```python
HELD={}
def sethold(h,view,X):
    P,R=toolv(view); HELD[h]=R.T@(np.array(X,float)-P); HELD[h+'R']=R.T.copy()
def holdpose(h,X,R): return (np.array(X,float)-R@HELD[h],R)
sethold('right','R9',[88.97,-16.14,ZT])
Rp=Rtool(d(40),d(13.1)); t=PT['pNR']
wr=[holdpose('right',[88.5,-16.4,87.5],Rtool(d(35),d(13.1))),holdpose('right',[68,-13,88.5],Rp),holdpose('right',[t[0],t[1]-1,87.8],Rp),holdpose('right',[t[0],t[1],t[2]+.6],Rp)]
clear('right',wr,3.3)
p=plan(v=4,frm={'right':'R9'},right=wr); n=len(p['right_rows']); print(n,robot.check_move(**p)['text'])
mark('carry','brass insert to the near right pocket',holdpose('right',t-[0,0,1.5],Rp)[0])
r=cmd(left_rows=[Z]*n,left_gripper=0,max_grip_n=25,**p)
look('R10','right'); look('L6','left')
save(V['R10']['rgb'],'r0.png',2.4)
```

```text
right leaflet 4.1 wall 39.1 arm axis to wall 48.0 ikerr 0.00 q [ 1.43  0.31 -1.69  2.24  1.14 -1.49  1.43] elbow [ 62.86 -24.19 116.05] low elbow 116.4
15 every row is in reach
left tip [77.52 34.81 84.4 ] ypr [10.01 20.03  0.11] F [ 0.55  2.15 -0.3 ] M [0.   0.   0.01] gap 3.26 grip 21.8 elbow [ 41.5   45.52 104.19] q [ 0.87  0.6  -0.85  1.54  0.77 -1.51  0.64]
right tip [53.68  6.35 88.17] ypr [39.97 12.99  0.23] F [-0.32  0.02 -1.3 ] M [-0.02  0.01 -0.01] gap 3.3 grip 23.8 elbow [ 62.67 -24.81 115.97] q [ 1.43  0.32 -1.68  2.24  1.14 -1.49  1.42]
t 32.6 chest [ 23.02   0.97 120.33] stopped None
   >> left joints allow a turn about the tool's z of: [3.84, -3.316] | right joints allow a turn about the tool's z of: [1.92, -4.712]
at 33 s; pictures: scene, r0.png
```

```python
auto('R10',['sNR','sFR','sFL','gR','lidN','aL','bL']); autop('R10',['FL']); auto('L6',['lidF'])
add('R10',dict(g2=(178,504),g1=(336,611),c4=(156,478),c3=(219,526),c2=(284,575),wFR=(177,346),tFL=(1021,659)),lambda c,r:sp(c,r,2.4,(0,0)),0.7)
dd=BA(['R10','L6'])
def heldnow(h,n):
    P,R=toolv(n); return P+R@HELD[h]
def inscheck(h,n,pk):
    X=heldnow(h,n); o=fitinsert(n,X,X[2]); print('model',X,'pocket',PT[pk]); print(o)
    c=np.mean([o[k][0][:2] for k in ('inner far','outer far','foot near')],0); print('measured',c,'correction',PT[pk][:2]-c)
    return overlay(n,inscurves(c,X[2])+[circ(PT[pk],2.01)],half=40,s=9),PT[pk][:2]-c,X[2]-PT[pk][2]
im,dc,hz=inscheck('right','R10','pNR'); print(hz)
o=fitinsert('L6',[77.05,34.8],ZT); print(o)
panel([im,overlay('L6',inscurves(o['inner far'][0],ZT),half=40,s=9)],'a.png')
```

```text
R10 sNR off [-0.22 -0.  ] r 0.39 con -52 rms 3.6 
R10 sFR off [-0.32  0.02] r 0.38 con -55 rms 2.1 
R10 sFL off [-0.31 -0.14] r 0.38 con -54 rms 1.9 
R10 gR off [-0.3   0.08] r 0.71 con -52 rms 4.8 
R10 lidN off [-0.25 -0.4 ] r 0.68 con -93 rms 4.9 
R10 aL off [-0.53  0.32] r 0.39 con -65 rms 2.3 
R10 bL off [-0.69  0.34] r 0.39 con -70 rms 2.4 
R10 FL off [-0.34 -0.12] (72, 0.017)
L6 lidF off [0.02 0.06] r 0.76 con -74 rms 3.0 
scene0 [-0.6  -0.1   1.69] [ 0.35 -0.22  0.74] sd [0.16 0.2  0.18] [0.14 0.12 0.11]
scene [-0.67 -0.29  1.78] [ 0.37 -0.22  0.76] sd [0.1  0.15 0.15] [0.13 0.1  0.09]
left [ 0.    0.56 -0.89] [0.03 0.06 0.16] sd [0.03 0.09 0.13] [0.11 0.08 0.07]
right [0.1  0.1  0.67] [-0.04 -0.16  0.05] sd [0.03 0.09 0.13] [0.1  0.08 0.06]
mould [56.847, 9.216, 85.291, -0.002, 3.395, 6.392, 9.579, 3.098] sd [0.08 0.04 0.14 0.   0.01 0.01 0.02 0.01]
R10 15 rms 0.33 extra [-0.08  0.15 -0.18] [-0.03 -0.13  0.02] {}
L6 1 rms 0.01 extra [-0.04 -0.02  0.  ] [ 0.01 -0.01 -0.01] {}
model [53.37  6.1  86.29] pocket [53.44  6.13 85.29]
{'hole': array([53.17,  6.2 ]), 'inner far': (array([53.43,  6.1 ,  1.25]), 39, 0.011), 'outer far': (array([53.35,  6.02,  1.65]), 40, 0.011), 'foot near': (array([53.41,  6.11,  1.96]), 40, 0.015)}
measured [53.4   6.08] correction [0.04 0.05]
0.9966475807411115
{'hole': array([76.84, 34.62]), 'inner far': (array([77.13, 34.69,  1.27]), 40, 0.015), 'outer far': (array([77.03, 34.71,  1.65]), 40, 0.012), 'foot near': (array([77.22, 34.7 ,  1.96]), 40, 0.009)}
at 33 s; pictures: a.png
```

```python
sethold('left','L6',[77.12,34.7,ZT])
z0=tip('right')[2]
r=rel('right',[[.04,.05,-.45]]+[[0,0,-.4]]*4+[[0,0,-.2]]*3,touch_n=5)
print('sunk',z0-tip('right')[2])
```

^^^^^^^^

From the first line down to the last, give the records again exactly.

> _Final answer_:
```python
HELD={}
def sethold(h,view,X):
    P,R=toolv(view); HELD[h]=R.T@(np.array(X,float)-P); HELD[h+'R']=R.T.copy()
def holdpose(h,X,R): return (np.array(X,float)-R@HELD[h],R)
sethold('right','R9',[88.97,-16.14,ZT])
Rp=Rtool(d(40),d(13.1)); t=PT['pNR']
wr=[holdpose('right',[88.5,-16.4,87.5],Rtool(d(35),d(13.1))),holdpose('right',[68,-13,88.5],Rp),holdpose('right',[t[0],t[1]-1,87.8],Rp),holdpose('right',[t[0],t[1],t[2]+.6],Rp)]
clear('right',wr,3.3)
p=plan(v=4,frm={'right':'R9'},right=wr); n=len(p['right_rows']); print(n,robot.check_move(**p)['text'])
mark('carry','brass insert to the near right pocket',holdpose('right',t-[0,0,1.5],Rp)[0])
r=cmd(left_rows=[Z]*n,left_gripper=0,max_grip_n=25,**p)
look('R10','right'); look('L6','left')
save(V['R10']['rgb'],'r0.png',2.4)
```

```text
right leaflet 4.1 wall 39.1 arm axis to wall 48.0 ikerr 0.00 q [ 1.43  0.31 -1.69  2.24  1.14 -1.49  1.43] elbow [ 62.86 -24.19 116.05] low elbow 116.4
15 every row is in reach
left tip [77.52 34.81 84.4 ] ypr [10.01 20.03  0.11] F [ 0.55  2.15 -0.3 ] M [0.   0.   0.01] gap 3.26 grip 21.8 elbow [ 41.5   45.52 104.19] q [ 0.87  0.6  -0.85  1.54  0.77 -1.51  0.64]
right tip [53.68  6.35 88.17] ypr [39.97 12.99  0.23] F [-0.32  0.02 -1.3 ] M [-0.02  0.01 -0.01] gap 3.3 grip 23.8 elbow [ 62.67 -24.81 115.97] q [ 1.43  0.32 -1.68  2.24  1.14 -1.49  1.42]
t 32.6 chest [ 23.02   0.97 120.33] stopped None
   >> left joints allow a turn about the tool's z of: [3.84, -3.316] | right joints allow a turn about the tool's z of: [1.92, -4.712]
at 33 s; pictures: scene, r0.png
```

```python
auto('R10',['sNR','sFR','sFL','gR','lidN','aL','bL']); autop('R10',['FL']); auto('L6',['lidF'])
add('R10',dict(g2=(178,504),g1=(336,611),c4=(156,478),c3=(219,526),c2=(284,575),wFR=(177,346),tFL=(1021,659)),lambda c,r:sp(c,r,2.4,(0,0)),0.7)
dd=BA(['R10','L6'])
def heldnow(h,n):
    P,R=toolv(n); return P+R@HELD[h]
def inscheck(h,n,pk):
    X=heldnow(h,n); o=fitinsert(n,X,X[2]); print('model',X,'pocket',PT[pk]); print(o)
    c=np.mean([o[k][0][:2] for k in ('inner far','outer far','foot near')],0); print('measured',c,'correction',PT[pk][:2]-c)
    return overlay(n,inscurves(c,X[2])+[circ(PT[pk],2.01)],half=40,s=9),PT[pk][:2]-c,X[2]-PT[pk][2]
im,dc,hz=inscheck('right','R10','pNR'); print(hz)
o=fitinsert('L6',[77.05,34.8],ZT); print(o)
panel([im,overlay('L6',inscurves(o['inner far'][0],ZT),half=40,s=9)],'a.png')
```

```text
R10 sNR off [-0.22 -0.  ] r 0.39 con -52 rms 3.6 
R10 sFR off [-0.32  0.02] r 0.38 con -55 rms 2.1 
R10 sFL off [-0.31 -0.14] r 0.38 con -54 rms 1.9 
R10 gR off [-0.3   0.08] r 0.71 con -52 rms 4.8 
R10 lidN off [-0.25 -0.4 ] r 0.68 con -93 rms 4.9 
R10 aL off [-0.53  0.32] r 0.39 con -65 rms 2.3 
R10 bL off [-0.69  0.34] r 0.39 con -70 rms 2.4 
R10 FL off [-0.34 -0.12] (72, 0.017)
L6 lidF off [0.02 0.06] r 0.76 con -74 rms 3.0 
scene0 [-0.6  -0.1   1.69] [ 0.35 -0.22  0.74] sd [0.16 0.2  0.18] [0.14 0.12 0.11]
scene [-0.67 -0.29  1.78] [ 0.37 -0.22  0.76] sd [0.1  0.15 0.15] [0.13 0.1  0.09]
left [ 0.    0.56 -0.89] [0.03 0.06 0.16] sd [0.03 0.09 0.13] [0.11 0.08 0.07]
right [0.1  0.1  0.67] [-0.04 -0.16  0.05] sd [0.03 0.09 0.13] [0.1  0.08 0.06]
mould [56.847, 9.216, 85.291, -0.002, 3.395, 6.392, 9.579, 3.098] sd [0.08 0.04 0.14 0.   0.01 0.01 0.02 0.01]
R10 15 rms 0.33 extra [-0.08  0.15 -0.18] [-0.03 -0.13  0.02] {}
L6 1 rms 0.01 extra [-0.04 -0.02  0.  ] [ 0.01 -0.01 -0.01] {}
model [53.37  6.1  86.29] pocket [53.44  6.13 85.29]
{'hole': array([53.17,  6.2 ]), 'inner far': (array([53.43,  6.1 ,  1.25]), 39, 0.011), 'outer far': (array([53.35,  6.02,  1.65]), 40, 0.011), 'foot near': (array([53.41,  6.11,  1.96]), 40, 0.015)}
measured [53.4   6.08] correction [0.04 0.05]
0.9966475807411115
{'hole': array([76.84, 34.62]), 'inner far': (array([77.13, 34.69,  1.27]), 40, 0.015), 'outer far': (array([77.03, 34.71,  1.65]), 40, 0.012), 'foot near': (array([77.22, 34.7 ,  1.96]), 40, 0.009)}
at 33 s; pictures: a.png
```

```python
sethold('left','L6',[77.12,34.7,ZT])
z0=tip('right')[2]
r=rel('right',[[.04,.05,-.45]]+[[0,0,-.4]]*4+[[0,0,-.2]]*3,touch_n=5)
print('sunk',z0-tip('right')[2])
```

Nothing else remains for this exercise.